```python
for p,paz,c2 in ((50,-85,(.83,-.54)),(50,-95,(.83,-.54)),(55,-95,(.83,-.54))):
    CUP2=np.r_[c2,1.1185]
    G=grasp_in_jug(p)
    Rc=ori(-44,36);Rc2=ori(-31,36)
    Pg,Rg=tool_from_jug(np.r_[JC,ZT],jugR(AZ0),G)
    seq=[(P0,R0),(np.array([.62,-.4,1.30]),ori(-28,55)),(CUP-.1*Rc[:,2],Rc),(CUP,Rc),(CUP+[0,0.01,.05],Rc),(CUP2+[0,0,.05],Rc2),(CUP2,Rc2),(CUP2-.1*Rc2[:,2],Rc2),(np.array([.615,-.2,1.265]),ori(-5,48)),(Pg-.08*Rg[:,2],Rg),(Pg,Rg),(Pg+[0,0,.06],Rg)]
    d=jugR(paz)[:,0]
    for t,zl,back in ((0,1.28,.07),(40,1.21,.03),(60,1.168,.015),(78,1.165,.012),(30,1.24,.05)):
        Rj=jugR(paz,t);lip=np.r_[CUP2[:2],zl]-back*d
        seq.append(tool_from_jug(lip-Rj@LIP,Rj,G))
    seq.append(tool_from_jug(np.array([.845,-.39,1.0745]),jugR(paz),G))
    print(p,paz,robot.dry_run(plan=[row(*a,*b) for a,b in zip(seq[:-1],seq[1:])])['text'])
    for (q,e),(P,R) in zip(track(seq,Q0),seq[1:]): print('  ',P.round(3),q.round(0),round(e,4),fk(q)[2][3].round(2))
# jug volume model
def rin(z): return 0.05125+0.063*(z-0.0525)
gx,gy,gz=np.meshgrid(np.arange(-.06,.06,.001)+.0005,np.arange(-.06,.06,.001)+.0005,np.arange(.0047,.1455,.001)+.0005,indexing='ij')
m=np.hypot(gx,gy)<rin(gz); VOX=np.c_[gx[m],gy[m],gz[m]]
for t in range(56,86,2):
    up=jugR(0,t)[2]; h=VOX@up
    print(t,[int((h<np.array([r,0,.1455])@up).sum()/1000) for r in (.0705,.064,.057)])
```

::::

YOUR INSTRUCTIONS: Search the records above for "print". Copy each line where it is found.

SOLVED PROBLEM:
    print(p,paz,robot.dry_run(plan=[row(*a,*b) for a,b in zip(seq[:-1],seq[1:])])['text'])
    for (q,e),(P,R) in zip(track(seq,Q0),seq[1:]): print('  ',P.round(3),q.round(0),round(e,4),fk(q)[2][3].round(2))
    print(t,[int((h<np.array([r,0,.1455])@up).sum()/1000) for r in (.0705,.064,.057)])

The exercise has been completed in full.